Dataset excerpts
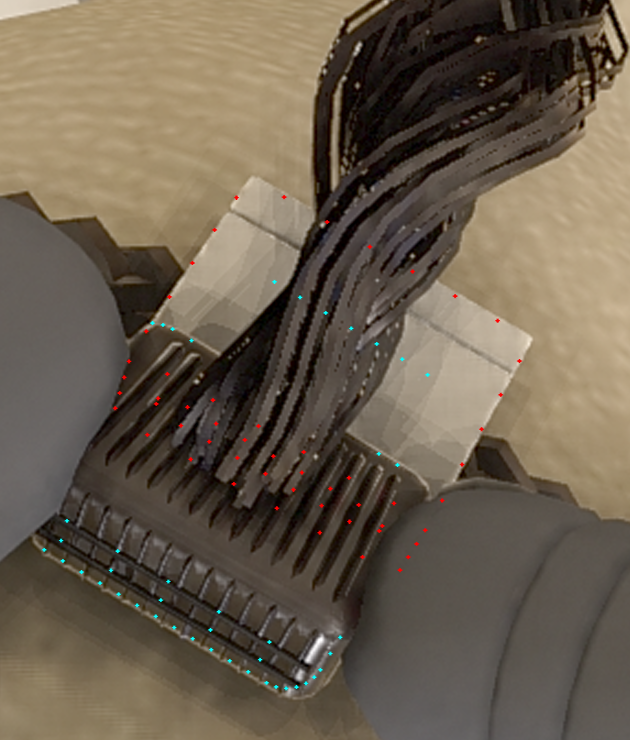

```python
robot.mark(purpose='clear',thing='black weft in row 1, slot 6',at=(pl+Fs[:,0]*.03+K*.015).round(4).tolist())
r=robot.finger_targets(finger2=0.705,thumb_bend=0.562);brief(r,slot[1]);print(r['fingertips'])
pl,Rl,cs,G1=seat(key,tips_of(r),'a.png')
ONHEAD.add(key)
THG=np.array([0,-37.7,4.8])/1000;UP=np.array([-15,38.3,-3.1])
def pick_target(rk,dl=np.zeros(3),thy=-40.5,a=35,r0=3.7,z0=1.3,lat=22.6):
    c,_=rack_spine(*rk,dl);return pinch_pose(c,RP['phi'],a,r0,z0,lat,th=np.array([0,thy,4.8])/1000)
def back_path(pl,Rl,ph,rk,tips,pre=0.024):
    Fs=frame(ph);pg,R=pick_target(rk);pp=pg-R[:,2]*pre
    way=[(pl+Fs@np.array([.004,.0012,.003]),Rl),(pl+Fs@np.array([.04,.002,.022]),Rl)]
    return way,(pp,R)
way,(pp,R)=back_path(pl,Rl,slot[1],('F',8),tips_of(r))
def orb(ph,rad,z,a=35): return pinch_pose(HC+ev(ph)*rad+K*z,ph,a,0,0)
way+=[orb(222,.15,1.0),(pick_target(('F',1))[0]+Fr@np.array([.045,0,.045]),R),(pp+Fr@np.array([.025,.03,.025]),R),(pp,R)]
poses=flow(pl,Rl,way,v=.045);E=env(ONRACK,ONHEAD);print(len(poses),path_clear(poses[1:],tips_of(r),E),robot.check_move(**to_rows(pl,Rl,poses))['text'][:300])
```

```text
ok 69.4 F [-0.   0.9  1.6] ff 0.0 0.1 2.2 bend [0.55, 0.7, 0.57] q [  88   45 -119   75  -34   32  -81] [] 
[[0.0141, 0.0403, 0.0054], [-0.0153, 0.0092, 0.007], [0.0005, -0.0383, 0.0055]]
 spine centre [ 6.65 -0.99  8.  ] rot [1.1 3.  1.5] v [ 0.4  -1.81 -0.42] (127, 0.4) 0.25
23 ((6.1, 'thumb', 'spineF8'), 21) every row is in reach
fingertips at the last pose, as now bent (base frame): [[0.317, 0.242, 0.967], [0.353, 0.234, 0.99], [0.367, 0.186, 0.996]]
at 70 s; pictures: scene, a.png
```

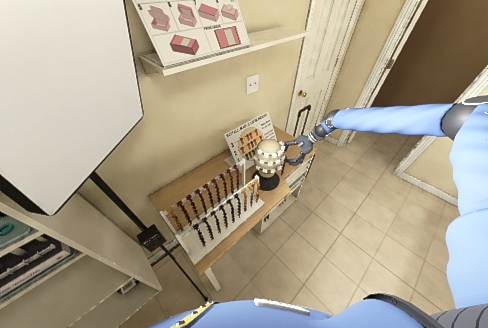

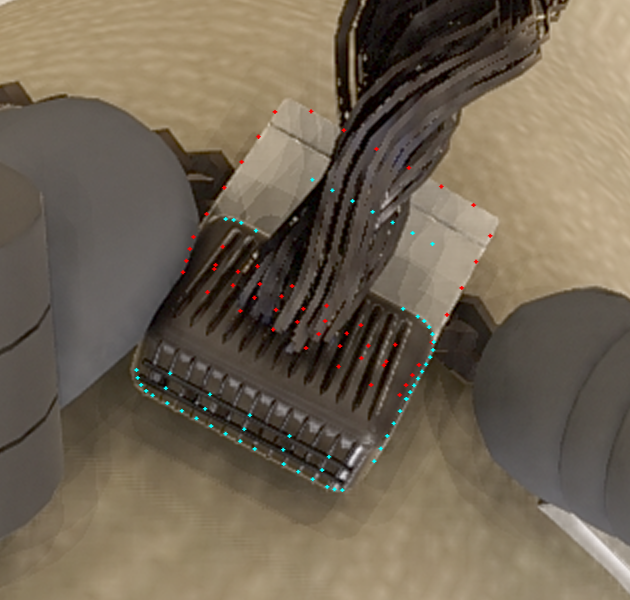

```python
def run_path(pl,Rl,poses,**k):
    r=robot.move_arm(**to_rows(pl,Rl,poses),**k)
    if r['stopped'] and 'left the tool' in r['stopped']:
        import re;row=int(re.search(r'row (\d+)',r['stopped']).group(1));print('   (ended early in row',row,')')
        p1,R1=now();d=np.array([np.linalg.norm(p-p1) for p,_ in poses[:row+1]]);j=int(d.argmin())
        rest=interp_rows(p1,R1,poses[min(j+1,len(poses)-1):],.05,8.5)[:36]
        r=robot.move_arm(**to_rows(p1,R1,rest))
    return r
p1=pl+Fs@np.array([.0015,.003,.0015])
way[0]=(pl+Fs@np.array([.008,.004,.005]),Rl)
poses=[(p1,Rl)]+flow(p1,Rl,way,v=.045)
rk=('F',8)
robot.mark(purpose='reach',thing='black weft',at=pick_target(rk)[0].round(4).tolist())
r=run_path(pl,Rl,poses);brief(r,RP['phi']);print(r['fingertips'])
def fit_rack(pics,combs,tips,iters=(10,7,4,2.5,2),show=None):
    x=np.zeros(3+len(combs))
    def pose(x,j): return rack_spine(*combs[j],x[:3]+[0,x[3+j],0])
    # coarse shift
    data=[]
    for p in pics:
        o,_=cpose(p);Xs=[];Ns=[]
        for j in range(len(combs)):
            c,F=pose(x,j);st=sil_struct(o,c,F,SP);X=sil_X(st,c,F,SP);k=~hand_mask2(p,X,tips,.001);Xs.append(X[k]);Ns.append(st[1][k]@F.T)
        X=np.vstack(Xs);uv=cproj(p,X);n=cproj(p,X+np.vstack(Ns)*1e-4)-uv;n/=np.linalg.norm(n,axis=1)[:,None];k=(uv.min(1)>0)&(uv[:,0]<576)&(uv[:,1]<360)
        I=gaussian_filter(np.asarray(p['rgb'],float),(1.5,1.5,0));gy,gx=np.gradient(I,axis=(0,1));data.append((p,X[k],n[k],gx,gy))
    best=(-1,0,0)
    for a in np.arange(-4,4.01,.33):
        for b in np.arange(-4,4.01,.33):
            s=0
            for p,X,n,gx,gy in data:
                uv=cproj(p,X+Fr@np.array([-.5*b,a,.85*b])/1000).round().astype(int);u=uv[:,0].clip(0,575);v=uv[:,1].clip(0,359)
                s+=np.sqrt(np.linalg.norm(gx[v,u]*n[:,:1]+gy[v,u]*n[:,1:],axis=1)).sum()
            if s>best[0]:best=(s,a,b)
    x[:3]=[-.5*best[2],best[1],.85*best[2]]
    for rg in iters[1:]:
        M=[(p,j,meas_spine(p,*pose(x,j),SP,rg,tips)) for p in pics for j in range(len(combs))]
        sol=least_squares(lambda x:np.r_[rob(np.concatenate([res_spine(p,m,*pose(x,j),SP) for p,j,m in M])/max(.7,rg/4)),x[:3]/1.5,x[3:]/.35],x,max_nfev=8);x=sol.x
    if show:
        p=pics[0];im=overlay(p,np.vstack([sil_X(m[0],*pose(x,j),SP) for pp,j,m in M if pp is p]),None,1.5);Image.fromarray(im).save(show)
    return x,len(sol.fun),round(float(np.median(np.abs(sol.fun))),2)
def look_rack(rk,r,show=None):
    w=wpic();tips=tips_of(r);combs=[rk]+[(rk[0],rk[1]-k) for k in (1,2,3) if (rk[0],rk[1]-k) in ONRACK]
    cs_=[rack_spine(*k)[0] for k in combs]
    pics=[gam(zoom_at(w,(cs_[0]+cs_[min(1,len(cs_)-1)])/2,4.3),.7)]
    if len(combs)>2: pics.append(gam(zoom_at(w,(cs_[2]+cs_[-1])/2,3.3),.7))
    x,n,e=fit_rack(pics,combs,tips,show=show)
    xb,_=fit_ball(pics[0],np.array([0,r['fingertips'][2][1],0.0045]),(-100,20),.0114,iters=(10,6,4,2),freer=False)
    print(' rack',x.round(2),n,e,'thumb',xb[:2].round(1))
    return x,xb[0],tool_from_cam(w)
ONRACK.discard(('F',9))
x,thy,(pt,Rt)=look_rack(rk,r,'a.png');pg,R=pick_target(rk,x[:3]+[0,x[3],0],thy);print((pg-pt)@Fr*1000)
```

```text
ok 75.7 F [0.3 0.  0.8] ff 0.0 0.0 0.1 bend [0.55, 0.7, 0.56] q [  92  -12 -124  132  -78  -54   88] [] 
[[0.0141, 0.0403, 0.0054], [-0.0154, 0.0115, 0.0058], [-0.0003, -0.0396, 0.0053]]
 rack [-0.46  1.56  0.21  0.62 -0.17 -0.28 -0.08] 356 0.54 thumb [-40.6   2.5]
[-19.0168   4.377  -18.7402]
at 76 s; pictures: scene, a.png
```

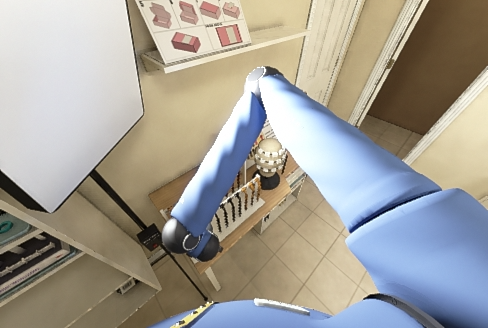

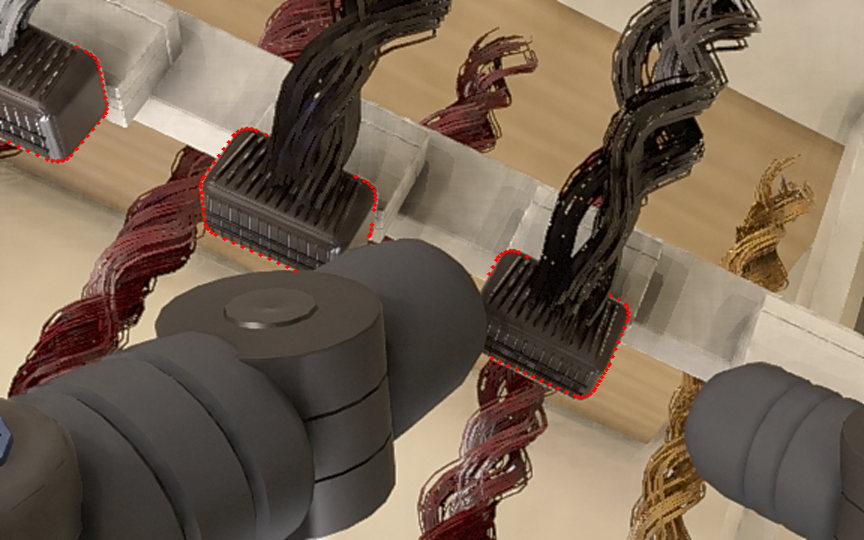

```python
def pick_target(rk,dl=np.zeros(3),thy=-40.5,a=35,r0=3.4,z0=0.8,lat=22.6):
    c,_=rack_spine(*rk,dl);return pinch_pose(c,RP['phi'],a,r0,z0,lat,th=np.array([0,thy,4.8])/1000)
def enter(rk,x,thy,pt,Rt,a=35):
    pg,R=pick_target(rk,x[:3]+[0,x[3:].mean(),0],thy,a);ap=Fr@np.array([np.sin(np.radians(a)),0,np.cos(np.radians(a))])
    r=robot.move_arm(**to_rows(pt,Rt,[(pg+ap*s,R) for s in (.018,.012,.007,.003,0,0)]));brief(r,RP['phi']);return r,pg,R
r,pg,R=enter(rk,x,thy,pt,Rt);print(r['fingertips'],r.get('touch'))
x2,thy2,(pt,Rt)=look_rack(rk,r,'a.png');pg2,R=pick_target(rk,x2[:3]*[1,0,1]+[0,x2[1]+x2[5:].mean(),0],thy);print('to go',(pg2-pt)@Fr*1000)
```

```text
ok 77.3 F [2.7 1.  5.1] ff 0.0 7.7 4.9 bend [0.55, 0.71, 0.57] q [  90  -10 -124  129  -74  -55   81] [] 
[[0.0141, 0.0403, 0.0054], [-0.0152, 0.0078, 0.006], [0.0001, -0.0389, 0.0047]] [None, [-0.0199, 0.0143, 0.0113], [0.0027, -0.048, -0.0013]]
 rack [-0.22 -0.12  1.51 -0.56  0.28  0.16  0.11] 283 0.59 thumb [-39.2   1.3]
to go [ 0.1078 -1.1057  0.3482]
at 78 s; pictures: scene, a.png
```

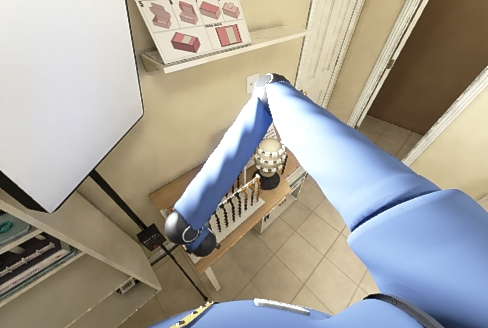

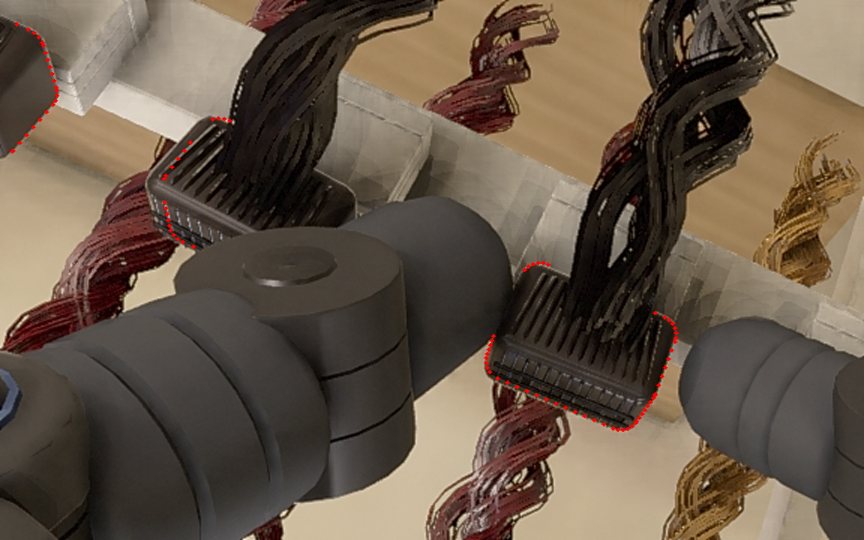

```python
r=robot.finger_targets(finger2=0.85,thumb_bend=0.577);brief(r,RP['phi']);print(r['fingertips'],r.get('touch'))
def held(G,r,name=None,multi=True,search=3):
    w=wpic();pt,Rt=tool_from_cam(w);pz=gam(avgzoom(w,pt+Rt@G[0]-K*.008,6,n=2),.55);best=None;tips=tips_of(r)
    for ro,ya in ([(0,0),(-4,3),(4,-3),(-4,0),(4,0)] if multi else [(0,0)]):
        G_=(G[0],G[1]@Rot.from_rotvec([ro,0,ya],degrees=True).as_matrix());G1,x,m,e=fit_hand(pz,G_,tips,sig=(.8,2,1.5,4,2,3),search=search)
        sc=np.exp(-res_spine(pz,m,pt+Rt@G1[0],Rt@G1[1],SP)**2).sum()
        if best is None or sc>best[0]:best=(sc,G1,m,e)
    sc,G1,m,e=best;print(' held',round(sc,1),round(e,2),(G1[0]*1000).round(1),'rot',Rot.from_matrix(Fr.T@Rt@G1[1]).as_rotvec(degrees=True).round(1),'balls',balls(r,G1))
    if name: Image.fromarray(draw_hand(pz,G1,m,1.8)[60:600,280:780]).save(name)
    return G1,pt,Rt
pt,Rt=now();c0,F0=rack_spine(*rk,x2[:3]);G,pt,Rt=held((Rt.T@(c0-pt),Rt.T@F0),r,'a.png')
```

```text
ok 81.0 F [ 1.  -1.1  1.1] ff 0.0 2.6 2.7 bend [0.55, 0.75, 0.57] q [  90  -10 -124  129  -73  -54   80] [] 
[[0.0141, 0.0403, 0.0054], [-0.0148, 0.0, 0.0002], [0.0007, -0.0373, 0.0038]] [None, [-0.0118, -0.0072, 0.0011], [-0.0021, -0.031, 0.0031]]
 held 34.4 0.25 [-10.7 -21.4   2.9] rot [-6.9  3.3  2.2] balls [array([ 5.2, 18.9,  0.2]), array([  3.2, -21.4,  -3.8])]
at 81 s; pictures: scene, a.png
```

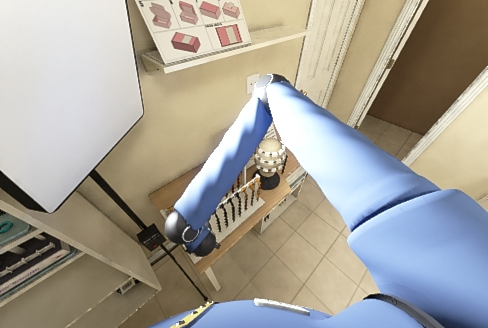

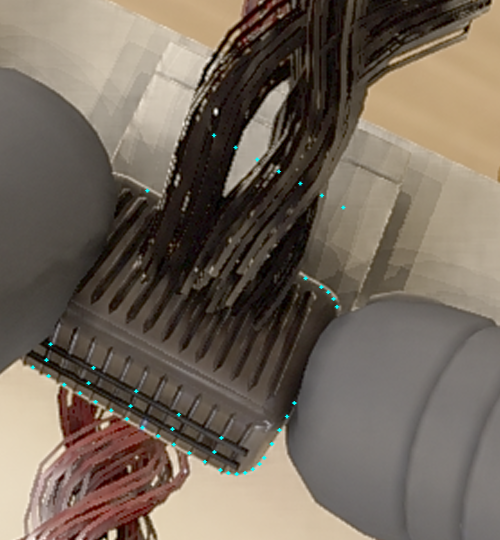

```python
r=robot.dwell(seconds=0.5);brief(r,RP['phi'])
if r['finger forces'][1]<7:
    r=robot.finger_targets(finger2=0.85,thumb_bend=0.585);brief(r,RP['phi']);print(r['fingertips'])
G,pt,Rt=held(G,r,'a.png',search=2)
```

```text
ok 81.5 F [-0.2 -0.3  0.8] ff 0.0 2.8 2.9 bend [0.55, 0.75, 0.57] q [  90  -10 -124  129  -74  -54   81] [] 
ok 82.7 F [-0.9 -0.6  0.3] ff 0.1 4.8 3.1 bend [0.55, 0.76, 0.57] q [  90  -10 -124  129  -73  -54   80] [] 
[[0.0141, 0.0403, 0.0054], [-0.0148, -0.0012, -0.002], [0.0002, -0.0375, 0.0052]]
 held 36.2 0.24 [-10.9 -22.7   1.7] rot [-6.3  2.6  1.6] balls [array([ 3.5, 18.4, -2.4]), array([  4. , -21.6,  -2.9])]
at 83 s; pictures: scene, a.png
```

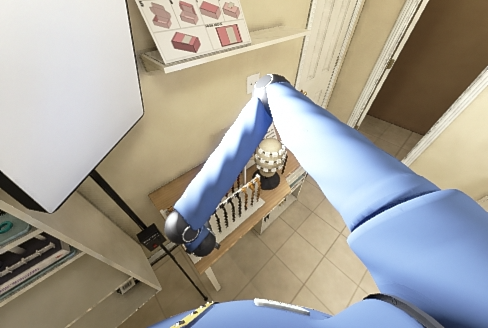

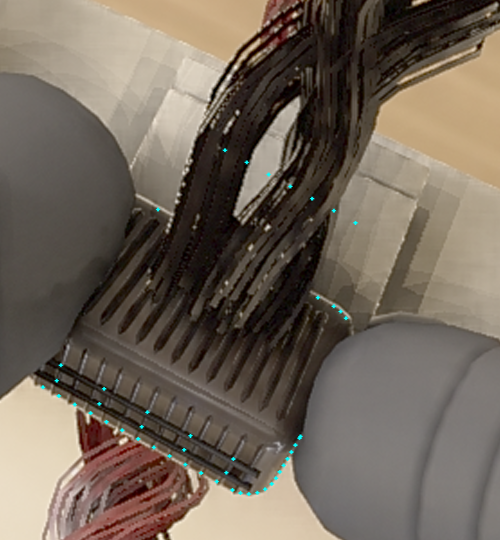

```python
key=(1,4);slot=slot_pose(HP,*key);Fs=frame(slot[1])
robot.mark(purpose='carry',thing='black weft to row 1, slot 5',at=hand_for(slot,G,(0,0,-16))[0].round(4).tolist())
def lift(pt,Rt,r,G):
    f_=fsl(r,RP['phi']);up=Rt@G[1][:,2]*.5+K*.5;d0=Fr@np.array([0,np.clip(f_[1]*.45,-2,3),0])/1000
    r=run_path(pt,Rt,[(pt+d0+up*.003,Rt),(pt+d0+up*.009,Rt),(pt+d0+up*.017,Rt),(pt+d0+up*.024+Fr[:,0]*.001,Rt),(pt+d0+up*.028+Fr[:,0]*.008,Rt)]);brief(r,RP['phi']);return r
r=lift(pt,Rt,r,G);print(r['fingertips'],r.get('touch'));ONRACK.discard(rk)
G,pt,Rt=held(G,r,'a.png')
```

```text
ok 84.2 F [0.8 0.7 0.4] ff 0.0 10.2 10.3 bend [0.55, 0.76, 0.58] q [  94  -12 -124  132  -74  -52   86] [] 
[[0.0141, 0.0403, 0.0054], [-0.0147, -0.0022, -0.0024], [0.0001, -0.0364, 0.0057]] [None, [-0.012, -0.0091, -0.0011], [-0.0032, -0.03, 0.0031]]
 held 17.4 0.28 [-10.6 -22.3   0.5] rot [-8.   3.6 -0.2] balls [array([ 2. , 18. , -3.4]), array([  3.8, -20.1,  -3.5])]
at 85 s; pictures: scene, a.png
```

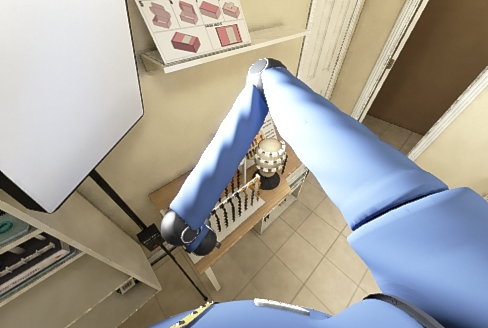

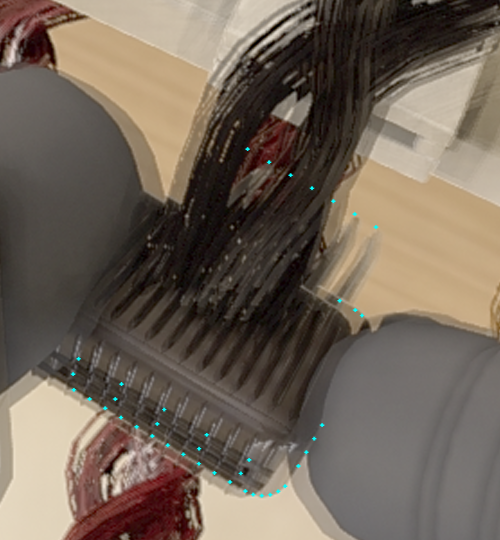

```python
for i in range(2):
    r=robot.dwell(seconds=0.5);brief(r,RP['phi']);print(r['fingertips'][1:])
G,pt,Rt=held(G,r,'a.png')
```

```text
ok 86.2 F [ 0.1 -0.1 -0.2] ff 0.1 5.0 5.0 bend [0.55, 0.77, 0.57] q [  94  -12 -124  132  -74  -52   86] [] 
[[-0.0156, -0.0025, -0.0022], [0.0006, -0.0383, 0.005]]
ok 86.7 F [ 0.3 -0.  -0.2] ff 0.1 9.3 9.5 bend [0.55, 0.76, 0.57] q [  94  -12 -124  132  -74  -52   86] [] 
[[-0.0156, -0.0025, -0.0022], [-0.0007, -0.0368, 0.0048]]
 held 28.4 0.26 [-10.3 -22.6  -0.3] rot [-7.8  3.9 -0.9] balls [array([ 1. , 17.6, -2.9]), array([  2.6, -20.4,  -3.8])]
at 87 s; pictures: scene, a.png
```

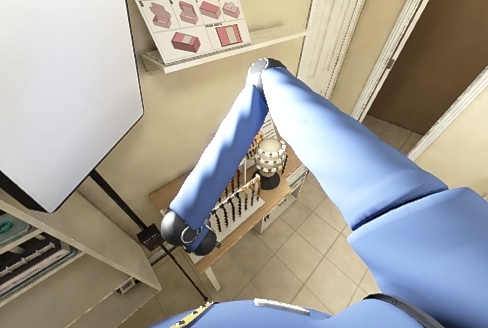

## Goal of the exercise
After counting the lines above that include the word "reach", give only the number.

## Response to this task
2